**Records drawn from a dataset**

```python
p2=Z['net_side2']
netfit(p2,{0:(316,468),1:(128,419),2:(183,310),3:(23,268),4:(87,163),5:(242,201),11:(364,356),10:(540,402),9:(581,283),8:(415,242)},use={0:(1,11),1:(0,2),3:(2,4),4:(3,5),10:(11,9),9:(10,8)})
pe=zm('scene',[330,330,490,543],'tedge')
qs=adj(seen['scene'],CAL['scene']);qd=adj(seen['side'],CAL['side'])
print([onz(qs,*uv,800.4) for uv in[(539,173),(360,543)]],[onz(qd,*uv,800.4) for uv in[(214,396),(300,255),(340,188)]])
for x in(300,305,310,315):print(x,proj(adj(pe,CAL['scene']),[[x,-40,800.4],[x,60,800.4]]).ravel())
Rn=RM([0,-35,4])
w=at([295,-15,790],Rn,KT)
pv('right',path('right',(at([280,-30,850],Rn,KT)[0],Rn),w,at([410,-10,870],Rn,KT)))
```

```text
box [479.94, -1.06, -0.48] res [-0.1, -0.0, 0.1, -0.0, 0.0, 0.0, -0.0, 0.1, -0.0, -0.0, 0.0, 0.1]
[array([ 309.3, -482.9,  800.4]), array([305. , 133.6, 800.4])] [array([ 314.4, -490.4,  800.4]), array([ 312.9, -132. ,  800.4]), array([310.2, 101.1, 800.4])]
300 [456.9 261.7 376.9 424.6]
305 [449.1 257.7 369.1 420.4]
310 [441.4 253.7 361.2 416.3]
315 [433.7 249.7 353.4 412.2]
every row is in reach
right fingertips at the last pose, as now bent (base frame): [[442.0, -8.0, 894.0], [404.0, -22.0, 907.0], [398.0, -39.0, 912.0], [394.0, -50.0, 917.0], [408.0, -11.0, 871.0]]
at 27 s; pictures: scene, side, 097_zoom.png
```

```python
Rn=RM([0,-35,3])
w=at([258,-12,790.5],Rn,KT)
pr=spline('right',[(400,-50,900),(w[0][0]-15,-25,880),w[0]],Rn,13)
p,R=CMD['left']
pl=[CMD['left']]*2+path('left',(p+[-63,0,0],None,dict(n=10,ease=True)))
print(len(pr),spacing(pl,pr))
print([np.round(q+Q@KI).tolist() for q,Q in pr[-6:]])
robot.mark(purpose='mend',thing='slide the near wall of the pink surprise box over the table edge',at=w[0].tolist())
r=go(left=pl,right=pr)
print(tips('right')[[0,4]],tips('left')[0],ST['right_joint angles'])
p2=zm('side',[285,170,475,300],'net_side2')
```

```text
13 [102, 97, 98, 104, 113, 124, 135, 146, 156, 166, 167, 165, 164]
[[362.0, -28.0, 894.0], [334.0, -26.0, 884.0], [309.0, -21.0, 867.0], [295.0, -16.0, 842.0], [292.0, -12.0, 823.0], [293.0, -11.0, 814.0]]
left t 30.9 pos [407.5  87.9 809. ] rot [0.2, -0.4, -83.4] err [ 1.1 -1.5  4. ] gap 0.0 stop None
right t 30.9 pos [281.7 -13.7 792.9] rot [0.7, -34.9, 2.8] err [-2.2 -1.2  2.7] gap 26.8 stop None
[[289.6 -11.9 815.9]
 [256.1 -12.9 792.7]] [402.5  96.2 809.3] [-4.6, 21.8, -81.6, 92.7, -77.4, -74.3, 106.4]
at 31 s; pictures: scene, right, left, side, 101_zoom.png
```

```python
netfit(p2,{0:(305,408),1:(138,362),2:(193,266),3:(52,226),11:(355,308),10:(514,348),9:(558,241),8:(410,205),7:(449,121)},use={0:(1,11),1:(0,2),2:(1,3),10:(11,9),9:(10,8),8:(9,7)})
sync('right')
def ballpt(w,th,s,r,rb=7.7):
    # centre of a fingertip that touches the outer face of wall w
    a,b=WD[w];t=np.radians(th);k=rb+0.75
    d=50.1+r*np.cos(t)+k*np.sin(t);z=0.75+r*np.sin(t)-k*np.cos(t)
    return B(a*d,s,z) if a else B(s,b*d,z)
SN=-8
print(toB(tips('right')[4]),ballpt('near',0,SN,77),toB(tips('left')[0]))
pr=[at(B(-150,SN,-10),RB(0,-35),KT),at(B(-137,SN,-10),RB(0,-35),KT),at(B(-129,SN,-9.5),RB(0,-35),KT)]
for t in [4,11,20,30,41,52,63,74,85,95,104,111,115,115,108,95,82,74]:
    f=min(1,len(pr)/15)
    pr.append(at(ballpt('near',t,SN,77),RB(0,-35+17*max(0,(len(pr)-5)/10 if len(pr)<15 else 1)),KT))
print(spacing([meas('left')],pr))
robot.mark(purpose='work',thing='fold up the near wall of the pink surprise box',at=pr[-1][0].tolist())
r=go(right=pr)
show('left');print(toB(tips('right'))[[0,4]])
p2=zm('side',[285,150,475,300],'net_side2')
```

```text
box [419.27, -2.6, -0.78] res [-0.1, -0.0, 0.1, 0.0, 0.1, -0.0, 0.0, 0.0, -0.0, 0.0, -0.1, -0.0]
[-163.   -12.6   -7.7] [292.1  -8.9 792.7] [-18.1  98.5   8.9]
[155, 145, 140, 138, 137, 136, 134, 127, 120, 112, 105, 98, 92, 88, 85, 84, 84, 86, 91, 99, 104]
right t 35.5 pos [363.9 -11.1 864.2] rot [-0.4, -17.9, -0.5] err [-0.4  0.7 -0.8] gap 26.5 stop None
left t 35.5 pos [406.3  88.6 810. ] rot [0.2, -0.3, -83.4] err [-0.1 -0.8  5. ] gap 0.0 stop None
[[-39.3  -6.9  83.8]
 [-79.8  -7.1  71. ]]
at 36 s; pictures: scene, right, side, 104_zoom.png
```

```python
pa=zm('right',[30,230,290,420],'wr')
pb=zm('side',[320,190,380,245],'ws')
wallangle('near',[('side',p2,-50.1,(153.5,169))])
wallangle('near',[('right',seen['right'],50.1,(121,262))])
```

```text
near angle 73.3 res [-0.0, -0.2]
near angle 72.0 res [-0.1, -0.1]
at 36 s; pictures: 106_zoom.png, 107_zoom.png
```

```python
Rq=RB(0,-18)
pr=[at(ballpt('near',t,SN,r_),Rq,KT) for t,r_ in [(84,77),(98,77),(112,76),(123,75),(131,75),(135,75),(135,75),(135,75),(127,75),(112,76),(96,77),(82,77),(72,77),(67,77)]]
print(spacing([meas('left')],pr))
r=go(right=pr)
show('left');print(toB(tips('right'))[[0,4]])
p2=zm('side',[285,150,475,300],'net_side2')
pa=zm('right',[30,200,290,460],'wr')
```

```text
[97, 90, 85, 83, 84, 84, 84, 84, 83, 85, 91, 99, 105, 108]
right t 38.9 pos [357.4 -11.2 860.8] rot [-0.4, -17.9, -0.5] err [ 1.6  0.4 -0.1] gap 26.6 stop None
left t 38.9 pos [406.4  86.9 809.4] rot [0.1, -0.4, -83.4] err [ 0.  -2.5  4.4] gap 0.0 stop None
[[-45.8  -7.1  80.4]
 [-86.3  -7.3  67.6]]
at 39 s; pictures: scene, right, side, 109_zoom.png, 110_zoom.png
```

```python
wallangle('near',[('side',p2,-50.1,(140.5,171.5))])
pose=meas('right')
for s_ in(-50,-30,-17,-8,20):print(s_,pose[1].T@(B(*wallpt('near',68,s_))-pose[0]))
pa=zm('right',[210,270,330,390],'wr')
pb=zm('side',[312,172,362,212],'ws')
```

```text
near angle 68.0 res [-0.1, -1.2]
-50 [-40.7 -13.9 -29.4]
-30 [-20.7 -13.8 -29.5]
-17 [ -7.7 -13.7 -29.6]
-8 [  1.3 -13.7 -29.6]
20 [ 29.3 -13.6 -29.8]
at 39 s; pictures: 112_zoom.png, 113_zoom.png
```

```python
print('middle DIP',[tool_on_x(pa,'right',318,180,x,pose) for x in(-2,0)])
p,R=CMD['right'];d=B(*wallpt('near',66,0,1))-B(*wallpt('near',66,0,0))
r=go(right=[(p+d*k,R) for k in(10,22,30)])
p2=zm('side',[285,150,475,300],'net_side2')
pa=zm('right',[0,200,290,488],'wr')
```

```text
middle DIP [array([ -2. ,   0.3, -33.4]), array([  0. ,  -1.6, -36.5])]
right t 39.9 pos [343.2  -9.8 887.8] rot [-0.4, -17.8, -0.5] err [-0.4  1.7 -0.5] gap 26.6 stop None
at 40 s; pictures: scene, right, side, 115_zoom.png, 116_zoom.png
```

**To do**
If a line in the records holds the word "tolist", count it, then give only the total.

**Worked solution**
3